Saturday, March 17, 2012

Baby Steps of Progress in Italy

Italy, the birthplace of the Roman Catholic Church, isn't known for its progressive stance on gay rights.  Italy is one of the only European countries that still does not offer some form of legal recognition to same-sex couples.  But the pendulum is starting to swing a bit...

On the 15th of March, 2012, the Italian Supreme Court (Corte Suprema di Cassazione) issued a two-pronged ruling in the most important gay rights case thus far in that country.  The case revolved around an Italian same-sex couple who were legally married outside of Italy, and who sued the state to have their marriage recognized by the Italian government.

The Supreme Court ruled that the government does not, at this point in time, have to recognize same-sex marriage contracted in other countries, which seems like a defeat.  But the second part of the ruling is where it gets good.

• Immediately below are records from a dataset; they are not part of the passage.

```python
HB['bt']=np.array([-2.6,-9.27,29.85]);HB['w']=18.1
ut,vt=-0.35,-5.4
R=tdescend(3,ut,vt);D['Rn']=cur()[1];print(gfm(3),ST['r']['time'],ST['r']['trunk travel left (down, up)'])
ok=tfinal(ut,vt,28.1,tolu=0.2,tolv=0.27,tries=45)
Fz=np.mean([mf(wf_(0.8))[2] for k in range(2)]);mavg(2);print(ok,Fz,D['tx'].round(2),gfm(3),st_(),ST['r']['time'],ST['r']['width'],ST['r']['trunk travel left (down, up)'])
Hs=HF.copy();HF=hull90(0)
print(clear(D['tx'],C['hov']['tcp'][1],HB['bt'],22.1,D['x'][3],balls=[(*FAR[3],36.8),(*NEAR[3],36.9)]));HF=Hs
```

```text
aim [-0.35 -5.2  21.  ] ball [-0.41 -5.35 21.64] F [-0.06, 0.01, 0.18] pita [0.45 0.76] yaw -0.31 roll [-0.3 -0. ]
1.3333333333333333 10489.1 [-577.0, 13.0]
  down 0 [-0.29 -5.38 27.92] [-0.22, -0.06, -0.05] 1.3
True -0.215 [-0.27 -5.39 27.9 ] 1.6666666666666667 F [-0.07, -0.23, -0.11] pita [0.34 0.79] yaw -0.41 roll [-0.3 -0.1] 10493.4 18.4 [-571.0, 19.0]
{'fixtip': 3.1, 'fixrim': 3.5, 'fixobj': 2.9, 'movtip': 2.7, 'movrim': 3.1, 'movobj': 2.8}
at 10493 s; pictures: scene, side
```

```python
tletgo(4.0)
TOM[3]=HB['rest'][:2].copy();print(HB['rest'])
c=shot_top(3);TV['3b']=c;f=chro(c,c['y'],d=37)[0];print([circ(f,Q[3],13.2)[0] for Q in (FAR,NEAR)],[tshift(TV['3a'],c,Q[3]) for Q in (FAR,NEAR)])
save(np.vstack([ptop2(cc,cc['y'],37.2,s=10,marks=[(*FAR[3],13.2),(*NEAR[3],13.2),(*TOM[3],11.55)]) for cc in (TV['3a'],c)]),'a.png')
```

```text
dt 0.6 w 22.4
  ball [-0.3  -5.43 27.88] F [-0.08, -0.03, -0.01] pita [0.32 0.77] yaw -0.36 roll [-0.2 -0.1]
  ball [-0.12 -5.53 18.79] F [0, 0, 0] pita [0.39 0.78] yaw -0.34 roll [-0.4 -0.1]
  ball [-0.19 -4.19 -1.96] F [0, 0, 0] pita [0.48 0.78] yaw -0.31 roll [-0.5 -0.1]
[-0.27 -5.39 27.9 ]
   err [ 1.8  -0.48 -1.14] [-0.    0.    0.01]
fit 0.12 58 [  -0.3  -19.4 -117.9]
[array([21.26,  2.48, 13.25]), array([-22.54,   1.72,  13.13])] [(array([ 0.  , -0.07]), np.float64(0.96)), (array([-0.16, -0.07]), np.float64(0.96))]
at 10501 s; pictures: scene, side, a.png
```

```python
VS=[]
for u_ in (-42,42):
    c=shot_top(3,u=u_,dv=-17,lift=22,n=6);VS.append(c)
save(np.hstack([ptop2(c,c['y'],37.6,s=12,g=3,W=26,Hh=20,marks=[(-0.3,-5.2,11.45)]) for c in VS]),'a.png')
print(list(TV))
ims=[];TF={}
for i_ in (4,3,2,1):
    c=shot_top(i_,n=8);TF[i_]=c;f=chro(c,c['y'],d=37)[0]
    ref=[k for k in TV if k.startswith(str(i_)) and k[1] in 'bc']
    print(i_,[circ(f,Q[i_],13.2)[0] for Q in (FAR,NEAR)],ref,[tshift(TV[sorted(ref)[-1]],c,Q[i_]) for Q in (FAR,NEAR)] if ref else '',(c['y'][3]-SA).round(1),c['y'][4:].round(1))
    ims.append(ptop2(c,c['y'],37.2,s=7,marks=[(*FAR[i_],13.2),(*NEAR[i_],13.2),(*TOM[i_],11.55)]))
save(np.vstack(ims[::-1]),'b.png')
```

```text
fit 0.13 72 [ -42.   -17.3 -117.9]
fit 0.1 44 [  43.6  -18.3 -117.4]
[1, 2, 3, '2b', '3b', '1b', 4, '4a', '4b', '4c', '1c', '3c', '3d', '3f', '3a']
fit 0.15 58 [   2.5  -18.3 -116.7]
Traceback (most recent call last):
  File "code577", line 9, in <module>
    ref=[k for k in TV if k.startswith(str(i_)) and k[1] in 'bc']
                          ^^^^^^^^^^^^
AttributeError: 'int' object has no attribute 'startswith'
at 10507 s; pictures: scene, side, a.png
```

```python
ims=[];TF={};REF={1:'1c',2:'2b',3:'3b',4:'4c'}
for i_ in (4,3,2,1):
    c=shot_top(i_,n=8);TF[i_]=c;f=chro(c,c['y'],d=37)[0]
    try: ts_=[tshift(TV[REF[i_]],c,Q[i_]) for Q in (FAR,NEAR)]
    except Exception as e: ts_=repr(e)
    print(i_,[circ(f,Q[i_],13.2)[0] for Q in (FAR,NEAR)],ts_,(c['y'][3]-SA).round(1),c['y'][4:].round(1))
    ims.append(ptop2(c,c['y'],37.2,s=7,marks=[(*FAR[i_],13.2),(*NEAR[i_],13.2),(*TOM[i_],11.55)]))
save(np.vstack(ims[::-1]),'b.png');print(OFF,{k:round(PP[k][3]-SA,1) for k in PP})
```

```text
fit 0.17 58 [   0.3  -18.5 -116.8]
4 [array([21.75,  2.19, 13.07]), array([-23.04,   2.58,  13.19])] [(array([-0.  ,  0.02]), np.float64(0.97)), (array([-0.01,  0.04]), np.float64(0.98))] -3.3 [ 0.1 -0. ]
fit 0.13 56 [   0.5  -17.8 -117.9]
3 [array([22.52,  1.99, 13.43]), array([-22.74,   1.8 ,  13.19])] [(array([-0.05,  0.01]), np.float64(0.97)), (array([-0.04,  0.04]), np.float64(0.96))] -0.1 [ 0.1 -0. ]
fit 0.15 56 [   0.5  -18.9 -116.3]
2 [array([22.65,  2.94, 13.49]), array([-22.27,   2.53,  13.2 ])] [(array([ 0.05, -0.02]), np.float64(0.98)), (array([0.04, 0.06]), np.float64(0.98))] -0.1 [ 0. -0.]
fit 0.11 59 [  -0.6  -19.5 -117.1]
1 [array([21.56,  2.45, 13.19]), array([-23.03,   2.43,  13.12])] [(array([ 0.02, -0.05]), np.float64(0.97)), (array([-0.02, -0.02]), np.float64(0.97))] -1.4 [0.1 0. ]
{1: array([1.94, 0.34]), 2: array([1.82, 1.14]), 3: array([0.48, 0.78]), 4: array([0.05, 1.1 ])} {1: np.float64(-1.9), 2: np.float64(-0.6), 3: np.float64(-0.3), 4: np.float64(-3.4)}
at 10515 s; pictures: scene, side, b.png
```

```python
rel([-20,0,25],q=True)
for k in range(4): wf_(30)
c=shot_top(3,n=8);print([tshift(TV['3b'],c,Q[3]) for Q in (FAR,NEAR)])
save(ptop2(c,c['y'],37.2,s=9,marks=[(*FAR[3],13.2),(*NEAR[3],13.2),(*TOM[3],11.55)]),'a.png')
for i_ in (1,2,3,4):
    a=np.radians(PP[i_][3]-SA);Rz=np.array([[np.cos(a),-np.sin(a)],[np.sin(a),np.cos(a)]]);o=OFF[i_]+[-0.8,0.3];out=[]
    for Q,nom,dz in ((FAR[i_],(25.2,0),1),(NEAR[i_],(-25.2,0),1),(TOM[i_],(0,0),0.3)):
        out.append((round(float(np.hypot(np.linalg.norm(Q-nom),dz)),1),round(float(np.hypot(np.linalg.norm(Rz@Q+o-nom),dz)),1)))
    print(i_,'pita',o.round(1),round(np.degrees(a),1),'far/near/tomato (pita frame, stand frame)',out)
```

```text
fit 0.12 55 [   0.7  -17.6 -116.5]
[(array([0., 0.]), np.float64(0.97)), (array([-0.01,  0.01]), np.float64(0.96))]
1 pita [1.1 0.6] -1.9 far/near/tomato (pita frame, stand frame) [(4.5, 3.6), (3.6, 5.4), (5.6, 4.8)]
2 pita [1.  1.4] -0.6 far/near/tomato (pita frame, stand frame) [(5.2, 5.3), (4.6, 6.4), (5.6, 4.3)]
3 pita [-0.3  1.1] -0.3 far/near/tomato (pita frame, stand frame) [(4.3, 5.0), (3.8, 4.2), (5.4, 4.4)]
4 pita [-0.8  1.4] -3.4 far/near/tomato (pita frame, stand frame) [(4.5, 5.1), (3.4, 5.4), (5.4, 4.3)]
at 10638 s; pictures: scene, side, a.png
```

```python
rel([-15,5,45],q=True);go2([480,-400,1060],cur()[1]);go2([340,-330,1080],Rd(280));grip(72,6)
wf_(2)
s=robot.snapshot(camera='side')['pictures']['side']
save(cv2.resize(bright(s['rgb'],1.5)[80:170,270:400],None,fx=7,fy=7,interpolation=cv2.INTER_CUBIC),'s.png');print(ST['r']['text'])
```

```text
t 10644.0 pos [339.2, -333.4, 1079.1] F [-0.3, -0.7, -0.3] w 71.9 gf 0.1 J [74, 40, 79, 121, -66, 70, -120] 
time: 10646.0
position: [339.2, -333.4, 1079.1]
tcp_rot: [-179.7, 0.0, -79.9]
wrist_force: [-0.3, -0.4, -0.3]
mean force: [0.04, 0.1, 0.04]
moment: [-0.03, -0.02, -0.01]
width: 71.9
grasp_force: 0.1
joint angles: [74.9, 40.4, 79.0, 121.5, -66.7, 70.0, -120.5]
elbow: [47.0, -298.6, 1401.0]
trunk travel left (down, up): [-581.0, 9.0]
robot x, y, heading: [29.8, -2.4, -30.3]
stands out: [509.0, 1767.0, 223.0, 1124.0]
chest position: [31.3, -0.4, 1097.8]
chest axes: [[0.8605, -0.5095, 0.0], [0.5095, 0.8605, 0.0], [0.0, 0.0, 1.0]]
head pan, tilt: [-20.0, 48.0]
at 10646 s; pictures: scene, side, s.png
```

In part two, the court ruled that same-sex couples do have a right to a family life; that they must also be able to enjoy the same legal rights as heterosexual couples.  The words were clear and sharp, according to Italian legal analysts.  The Italian Parliament and government must now give an answer and find a solution.  This ruling could, in effect, push the government to address the country's ban on same-sex marriage.

This comes hot on the heels of a lower court ruling in Italy last month, which states that a non-EU citizen who marries his or her Italian same-sex partner, must be granted a residency permit to reside in Italy with their spouse.  The reason for denial previously given was that "gay marriages are not allowed by national legislation."  The judge ruled, however, that such a justification is not valid and serves no state interest.

To top it off, a Catholic Bishop in Sicily took a stand for equality in January and declared that the Italian government needs to recognize same-sex unions.  Yes you read that right:  a Catholic Bishop!  Breaking with the official line of the Vatican, Bishop Paolo Urso said, "When two people, even if they're the same sex, decide to live together, it's important for the state to recognize it."

Given that this is all happening in the Vatican's backyard, I can almost hear Benedict wheezing nervously.